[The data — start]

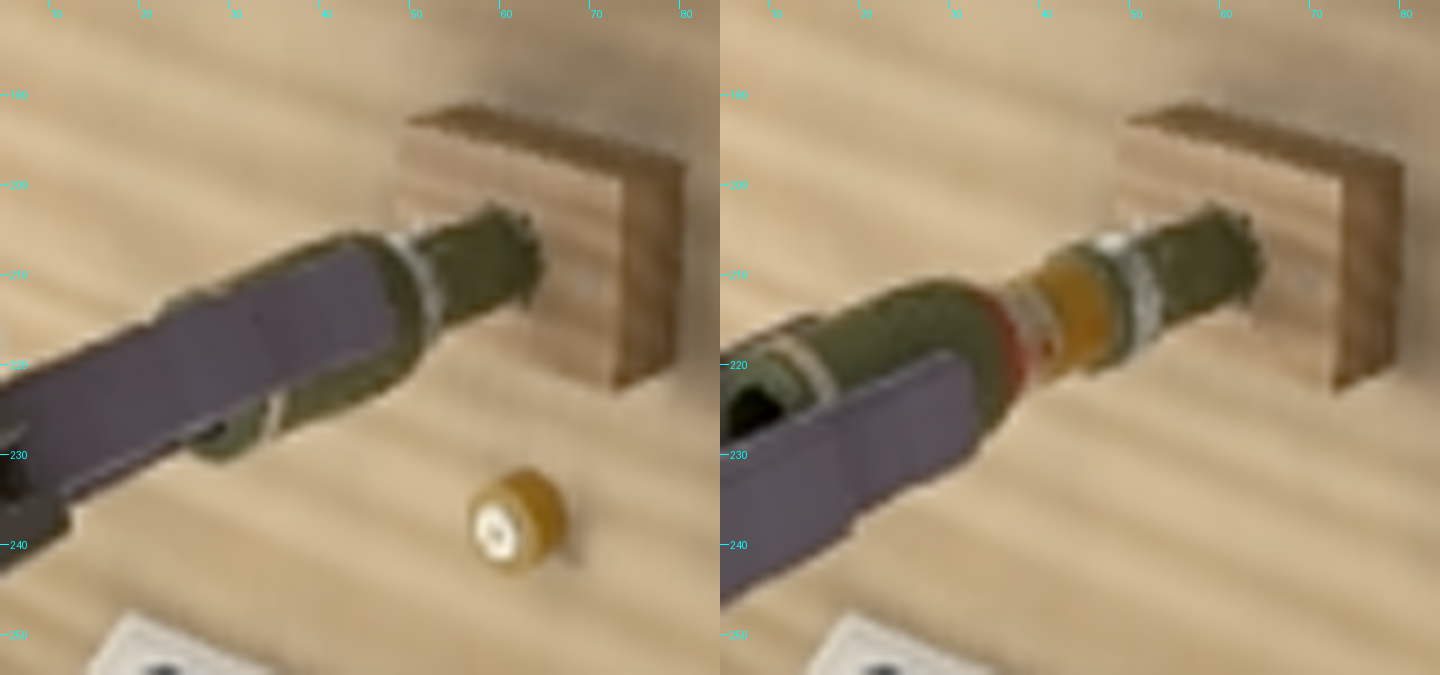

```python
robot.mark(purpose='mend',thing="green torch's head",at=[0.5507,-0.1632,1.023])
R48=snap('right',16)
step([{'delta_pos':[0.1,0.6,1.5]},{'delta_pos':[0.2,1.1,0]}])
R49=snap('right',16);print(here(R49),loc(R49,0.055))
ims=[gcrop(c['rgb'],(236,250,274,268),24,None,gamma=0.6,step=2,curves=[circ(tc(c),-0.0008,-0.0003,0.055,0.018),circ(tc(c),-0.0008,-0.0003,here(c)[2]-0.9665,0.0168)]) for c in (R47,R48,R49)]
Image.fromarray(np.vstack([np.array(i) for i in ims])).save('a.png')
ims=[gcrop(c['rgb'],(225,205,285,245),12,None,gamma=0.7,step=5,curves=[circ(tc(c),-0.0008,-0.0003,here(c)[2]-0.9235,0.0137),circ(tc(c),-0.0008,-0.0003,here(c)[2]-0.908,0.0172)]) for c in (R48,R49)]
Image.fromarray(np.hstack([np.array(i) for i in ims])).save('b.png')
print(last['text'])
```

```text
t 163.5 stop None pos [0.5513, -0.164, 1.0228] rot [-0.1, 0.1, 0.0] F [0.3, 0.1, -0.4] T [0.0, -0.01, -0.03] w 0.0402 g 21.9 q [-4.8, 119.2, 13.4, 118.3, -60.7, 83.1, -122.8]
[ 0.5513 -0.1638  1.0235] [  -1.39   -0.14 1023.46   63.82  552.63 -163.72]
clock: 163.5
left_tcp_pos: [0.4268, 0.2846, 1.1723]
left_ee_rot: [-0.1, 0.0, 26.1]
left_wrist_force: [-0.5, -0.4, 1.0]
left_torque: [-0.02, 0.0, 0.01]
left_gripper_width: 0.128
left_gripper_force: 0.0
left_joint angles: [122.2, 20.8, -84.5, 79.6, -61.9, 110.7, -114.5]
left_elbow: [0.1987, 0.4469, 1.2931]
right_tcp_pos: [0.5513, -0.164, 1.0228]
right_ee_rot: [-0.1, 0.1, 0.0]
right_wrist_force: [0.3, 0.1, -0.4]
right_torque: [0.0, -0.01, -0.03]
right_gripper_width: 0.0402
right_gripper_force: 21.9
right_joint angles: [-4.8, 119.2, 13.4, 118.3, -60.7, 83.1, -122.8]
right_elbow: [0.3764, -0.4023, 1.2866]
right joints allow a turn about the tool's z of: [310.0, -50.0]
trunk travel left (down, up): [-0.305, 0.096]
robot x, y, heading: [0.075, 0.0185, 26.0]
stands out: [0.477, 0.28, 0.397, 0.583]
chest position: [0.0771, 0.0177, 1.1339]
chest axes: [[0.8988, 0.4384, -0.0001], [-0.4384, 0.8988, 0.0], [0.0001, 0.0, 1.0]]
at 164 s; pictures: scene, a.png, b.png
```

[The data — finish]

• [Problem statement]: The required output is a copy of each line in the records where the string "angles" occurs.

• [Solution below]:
left_joint angles: [122.2, 20.8, -84.5, 79.6, -61.9, 110.7, -114.5]
right_joint angles: [-4.8, 119.2, 13.4, 118.3, -60.7, 83.1, -122.8]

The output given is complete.